Is there a variant of the dot-product operation that returns $\frac{a_1}{b_1} + \frac{a_2}{b_2}$ from vectors $[a_1,a_2]$ and $[b_1, b_2]$?

Question

The dot product of $[a_1,a_2]$ and $[b_1, b_2]$ is $a_1b_1 + a_2b_2$ (and so on for bigger vectors). What I'm wondering is if there's any definition of a function s.t. the "invdot" product of $[a_1,a_2]$ and $[b_1, b_2]$ is $$\frac{a_1}{b_1} + \frac{a_2}{b_2}$$ If so, are there any other properties/derivations of this function from the dot product?

I can see it's the same as taking the reciprocal of all the components of $b$ and then doing the dot product on that, but I can't understand how I'd do that in my specific use case.
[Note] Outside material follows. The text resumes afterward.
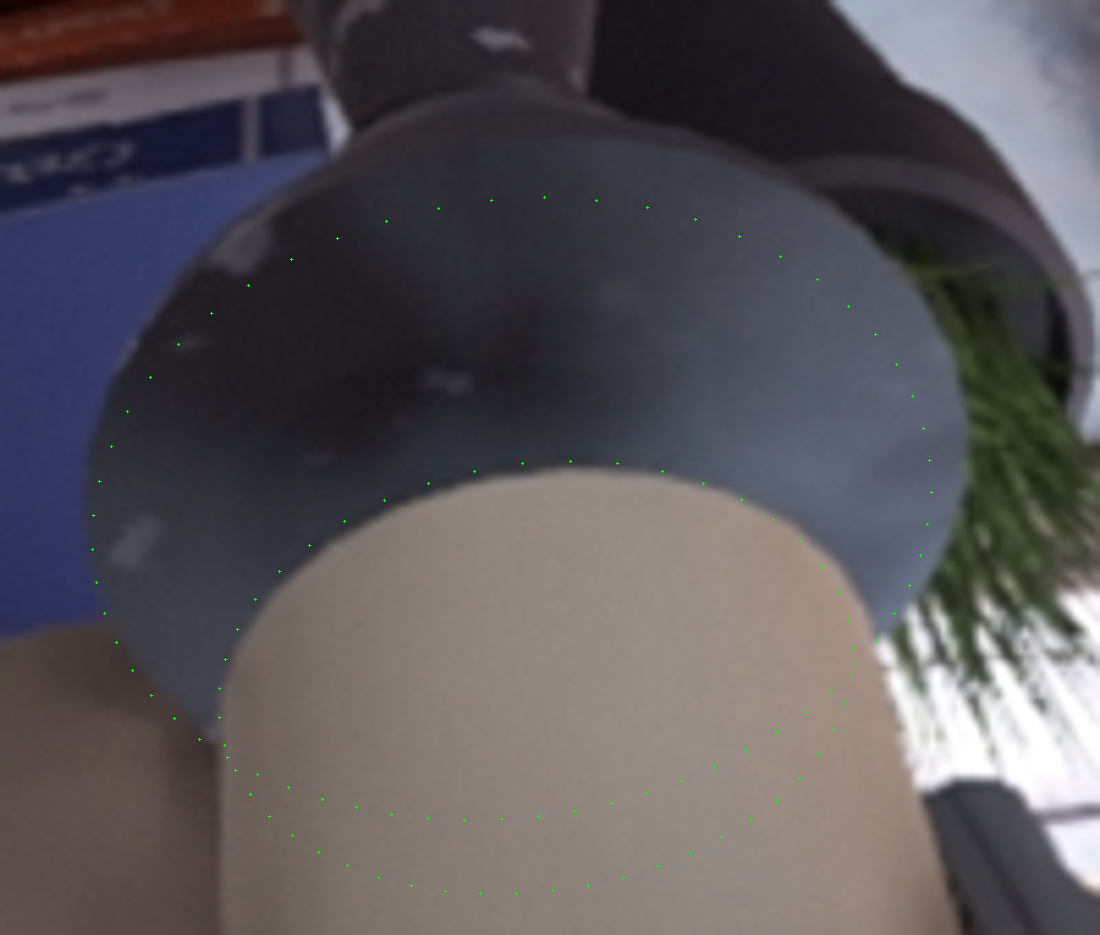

For context, I'm trying to solve a problem where I want to algebraically manipulate $a_1b_1 + a_2b_2$ to $\frac{a_1}{b_1} + \frac{a_2}{b_2}$, and think that this might help if it's a well known operation.

Answer 1

Probably not: the dot product has a geometric meaning (the product of the lengths of the vectors times the cosine of the angle between them): it's a scalar, i.e. a number that does not change under orthogonal coordinate transformations ("it's the same number in every coordinate system").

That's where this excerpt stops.